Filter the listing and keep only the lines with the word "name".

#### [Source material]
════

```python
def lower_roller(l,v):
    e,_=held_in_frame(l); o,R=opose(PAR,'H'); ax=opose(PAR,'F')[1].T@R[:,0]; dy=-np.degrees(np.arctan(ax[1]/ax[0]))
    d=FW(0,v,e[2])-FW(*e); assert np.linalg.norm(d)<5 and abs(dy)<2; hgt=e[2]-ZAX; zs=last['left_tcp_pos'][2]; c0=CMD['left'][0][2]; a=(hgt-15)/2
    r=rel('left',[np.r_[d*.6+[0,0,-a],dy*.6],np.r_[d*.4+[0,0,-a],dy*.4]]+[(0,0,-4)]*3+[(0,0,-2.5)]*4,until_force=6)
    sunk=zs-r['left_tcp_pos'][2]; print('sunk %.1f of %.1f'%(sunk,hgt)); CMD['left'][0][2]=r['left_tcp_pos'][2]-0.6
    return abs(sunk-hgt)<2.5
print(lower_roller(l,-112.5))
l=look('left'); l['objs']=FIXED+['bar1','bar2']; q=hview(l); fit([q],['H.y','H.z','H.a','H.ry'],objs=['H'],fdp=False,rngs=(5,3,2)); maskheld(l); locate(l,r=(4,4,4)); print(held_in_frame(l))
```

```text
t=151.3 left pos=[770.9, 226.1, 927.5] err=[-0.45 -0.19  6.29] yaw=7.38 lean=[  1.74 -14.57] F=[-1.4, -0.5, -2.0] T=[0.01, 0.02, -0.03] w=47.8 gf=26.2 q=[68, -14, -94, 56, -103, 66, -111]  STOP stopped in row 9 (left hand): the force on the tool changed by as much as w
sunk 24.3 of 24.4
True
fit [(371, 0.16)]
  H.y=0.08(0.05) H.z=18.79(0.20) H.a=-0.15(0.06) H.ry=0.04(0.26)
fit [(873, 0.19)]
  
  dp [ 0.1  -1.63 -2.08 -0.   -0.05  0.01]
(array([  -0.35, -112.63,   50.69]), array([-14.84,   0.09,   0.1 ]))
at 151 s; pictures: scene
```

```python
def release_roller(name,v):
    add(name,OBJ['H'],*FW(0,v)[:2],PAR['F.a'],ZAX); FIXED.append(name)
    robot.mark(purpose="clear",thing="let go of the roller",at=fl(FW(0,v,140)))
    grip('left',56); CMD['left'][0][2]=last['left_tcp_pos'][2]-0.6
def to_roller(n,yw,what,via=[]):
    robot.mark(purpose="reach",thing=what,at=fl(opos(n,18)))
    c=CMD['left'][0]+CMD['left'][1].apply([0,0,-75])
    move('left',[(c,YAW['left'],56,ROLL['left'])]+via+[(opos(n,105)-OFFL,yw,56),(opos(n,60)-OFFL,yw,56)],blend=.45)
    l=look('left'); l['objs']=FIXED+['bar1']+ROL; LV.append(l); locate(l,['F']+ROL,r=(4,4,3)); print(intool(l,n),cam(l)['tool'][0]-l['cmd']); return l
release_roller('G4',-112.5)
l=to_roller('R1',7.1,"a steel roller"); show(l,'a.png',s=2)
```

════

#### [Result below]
def release_roller(name,v):
    add(name,OBJ['H'],*FW(0,v)[:2],PAR['F.a'],ZAX); FIXED.append(name)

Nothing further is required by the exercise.